Inorganic material structures with excellent properties have aroused widespread research interest in fast and long-life energy storage devices. Nanostructured titanium dioxide (TiO2), as one of the typical oxides, has become a research hotspot of anode materials for sodium ion batteries (SIB) due to its stable structure, safe use and low cost. One-dimensional (1D) TiO2 nanotubes have attracted great attention from researchers due to their large surface area, fast electron / ion transport, and short ion diffusion paths. In order to make full use of the advantages of 1D TiO2 nanotubes in ultra-fast charging sodium ion batteries, a novel structure and a simple preparation method need to be designed.

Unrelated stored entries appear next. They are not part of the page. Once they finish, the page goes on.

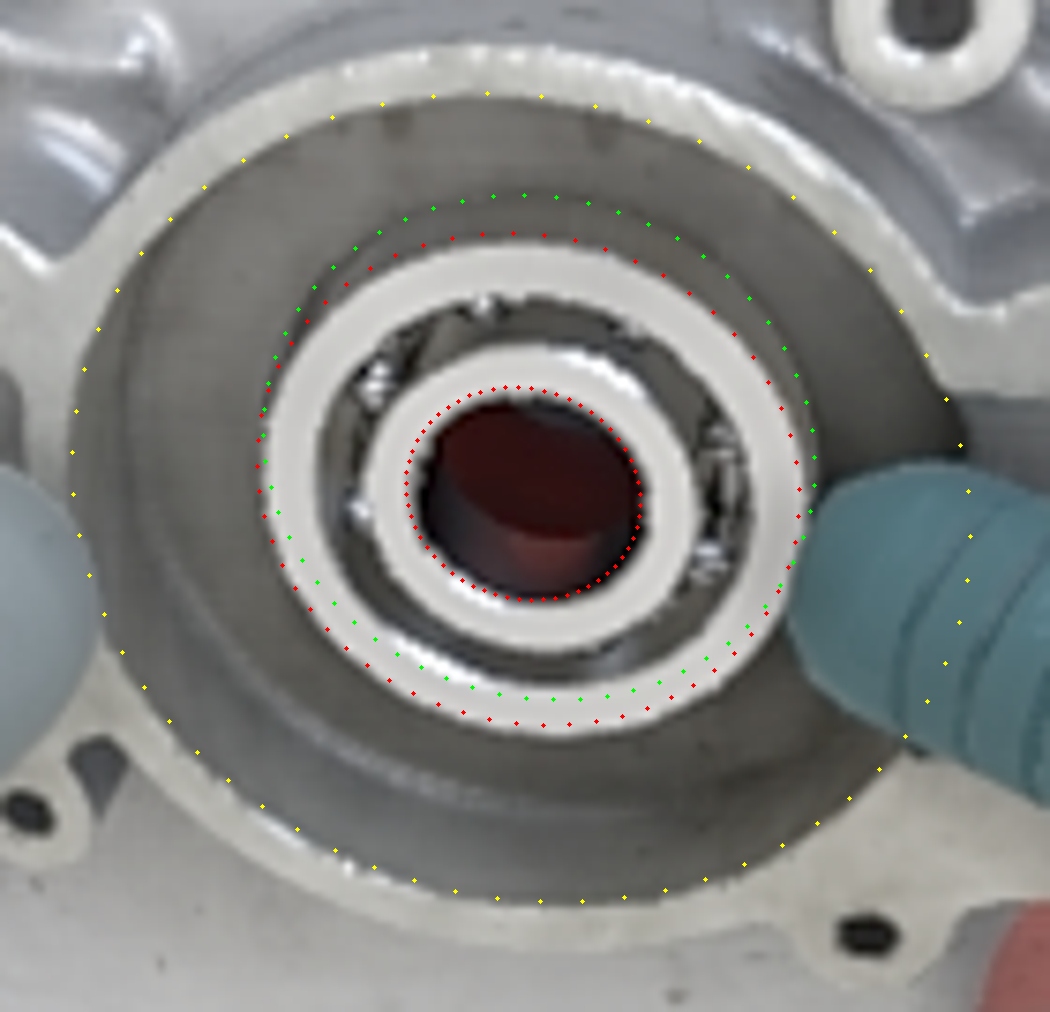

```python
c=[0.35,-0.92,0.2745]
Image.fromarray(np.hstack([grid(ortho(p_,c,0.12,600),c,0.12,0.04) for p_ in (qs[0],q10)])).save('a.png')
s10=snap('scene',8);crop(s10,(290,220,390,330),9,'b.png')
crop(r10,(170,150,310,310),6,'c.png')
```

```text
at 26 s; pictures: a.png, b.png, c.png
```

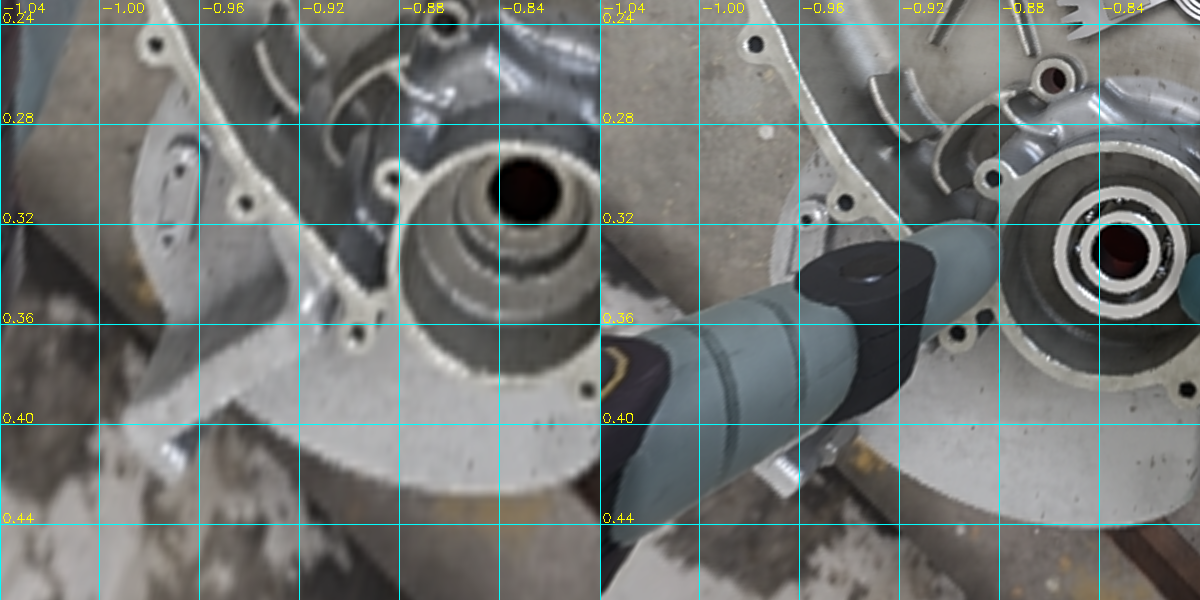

Recently, the team of Professor Naiqin Zhao from Tianjin University and Professor Qiao Shiqiao from the University of Adelaide in Australia developed a simple gel derivatization method. For the first time, a 1D slender, non-closed nanotube structure was synthesized, which has a high aspect ratio and an open tubular shape. Anatase / bronze TiO2 nano crystal wall composition, has excellent electron / ion transport and reaction kinetic properties. As a negative electrode material of SIB, this structure exhibits excellent rate and long-cycle performance: after 4,000 cycles at a current density of 16 C, it still has a capacity of 107 mAh g-1, and a capacity of 94 mAh g-1 at 32 C. The characteristics exhibited by this novel nanostructure will have good application potential in ultra-fast and long-life rechargeable batteries. The results were recently published in the top international journal Advanced Materials (IF: 21.950).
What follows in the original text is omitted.